De afdaling voelt als een overwinning! Inmiddels ben ik de 3000 km gepasseerd en dat smaakt naar bier en pinda’s en daarna naar rosé en ‘rellenas’, van die lekkere zoute olijven gevuld met anchovis. Fysiek zou ik nog wel verder kunnen (althans na een overnachting), maar psychisch is de grens bereikt.
Ik word bijzonder hartelijk ontvangen door Bob en Janine en drink… een kop thee en een glas water, met een paar heerlijke engelse koekjes erbij. Zelf gewild overigens, want ik moet nog rijden. Bob oordeelt met een grote smile dat ik ‘completely mad’ ben en ‘there is defenitely a screw come loose in your head’ om met de fiets naar Spanje te komen. Hij houdt het bij zijn Suzuki-motor waarmee hij ‘loose’ gaat (>60 jr).
Wat onwennig rijd ik de laatste 150 km in de auto met de fiets achterin naar ons huis. Waarom niet dat laatste stuk op de fiets? Nou, omdat de kuststreek heel druk is, beslist niet op fietsers ingesteld en omdat ik geen kaart heb met hoogte profiel en omdat het bovendien de komende tijd wel handig is om een auto bij de hand te hebben. Want dat fietsen….
7 Juli, 0 km gefietst, 35¤, zwembad…
Ik ontvang vandaag een mail van WordPress waarin staat vermeld dat over 90 dagen mijn domeinnaam ‘bikingbanker.com will expire’. De schrikt slaat me om het hart; ‘mijn’ blog wil ik niet zomaar laten ophouden, daar wil ik nog iets mee doen. Wat is nog onbestemd, maar om die nulletjes en eentjes zomaar ‘ins blaue hinein’ te laten verdwijnen, daar ben ik nog niet aan toe! Leuk, zo’n mail van je provider als je net bent aangekomen… Dat noem ik nog eens ‘punctual commercial pressure’!
Maar voor nu rest mij in ieder geval een woord van dank uit te spreken, want ‘jullie’ hebben mij geweldig gesteund. Zonder dit medium zou ik mij beslist eenzaam hebben gevoeld. En hoezeer jullie wellicht naar mijn verhalen uitkeken, ik ben iedere dag weer vreselijk benieuwd geweest naar jullie reacties. Jullie hebben mij overladen met steunbetuigingen, en complimenten ook, waar ik bijna verlegen van zou worden, zij het dat ik niet zo’n last heb van het gènegen.. (ik heb geen dakje op mijn Nokia, vandaar een streepje, om het woord leesbaar te maken).
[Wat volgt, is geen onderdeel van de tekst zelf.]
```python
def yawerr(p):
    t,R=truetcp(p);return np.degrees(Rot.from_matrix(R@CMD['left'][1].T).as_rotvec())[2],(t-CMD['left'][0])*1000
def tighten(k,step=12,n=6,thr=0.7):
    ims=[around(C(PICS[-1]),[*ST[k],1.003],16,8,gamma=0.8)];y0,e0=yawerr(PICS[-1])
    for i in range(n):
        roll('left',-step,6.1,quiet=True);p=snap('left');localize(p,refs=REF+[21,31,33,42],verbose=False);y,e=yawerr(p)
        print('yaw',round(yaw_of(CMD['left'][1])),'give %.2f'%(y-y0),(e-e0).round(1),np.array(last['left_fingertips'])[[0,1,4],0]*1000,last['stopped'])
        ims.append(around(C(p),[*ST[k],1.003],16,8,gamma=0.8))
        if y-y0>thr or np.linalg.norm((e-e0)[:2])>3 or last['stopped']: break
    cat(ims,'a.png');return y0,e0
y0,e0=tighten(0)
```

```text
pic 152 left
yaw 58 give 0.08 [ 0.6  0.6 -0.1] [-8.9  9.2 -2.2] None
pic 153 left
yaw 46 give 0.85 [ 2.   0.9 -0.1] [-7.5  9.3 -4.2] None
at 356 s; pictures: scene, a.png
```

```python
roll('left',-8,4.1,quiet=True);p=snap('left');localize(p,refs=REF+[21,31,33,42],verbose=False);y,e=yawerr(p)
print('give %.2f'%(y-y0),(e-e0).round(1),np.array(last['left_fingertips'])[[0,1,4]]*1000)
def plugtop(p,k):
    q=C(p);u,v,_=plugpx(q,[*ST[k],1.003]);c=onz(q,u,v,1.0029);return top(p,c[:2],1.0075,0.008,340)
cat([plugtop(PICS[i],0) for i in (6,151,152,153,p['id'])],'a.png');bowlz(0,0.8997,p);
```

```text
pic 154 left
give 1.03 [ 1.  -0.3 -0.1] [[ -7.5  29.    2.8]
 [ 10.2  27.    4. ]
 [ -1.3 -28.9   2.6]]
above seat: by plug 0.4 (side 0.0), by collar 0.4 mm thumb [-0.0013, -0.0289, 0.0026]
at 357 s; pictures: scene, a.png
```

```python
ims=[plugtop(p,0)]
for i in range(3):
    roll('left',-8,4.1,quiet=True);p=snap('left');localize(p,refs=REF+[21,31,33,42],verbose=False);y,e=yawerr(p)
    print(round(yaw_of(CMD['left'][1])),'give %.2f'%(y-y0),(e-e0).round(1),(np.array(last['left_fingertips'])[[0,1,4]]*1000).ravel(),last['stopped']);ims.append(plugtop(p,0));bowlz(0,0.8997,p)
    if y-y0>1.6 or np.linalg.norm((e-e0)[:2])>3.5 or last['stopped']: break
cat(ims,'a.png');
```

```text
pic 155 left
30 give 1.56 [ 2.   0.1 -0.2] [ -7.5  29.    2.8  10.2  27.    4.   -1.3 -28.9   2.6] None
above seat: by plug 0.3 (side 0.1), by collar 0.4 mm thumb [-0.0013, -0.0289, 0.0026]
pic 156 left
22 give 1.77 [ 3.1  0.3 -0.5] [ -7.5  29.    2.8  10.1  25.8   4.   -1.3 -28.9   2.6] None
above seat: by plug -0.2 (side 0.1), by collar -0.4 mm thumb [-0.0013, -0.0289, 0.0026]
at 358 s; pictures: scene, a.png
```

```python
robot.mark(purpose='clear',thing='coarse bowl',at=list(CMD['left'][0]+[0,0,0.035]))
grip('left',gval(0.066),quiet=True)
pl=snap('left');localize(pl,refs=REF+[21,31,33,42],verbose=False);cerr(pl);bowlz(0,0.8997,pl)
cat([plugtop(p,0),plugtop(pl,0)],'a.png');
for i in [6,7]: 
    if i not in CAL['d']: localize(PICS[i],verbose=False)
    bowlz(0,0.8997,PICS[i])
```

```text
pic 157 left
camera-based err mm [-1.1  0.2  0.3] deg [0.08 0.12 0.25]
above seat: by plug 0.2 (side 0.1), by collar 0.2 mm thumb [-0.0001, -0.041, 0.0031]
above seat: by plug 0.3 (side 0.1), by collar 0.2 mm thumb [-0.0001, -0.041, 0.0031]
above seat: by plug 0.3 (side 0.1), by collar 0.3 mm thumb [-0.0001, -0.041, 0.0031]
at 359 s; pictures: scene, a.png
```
Zonder gekheid, ik ben jullie echt dank verschuldigd. Een aantal van jullie is bijzonder trouw geweest (ik ga geen namen noemen, je weet het zelf wel..), met veel reacties op mijn blog of via sms.
Er is één naam die ik wel wil noemen. Het is het cliché dat je voorin in veel boeken tegenkomt (‘Voor mijn lieve…, zonder wie etc.’), maar zonder Mieke was deze tocht inderdaad niet mogelijk geweest: ruim twee maanden heeft zij de boel thuis draaiende gehouden: ‘Daaan, opstaaaan!’ etc., zie haar dagindeling.
Daar neem ik met veel respect mijn (stro)hoed voor af. Bedankt ‘wijffie’, dikke knuffel en tot gauw!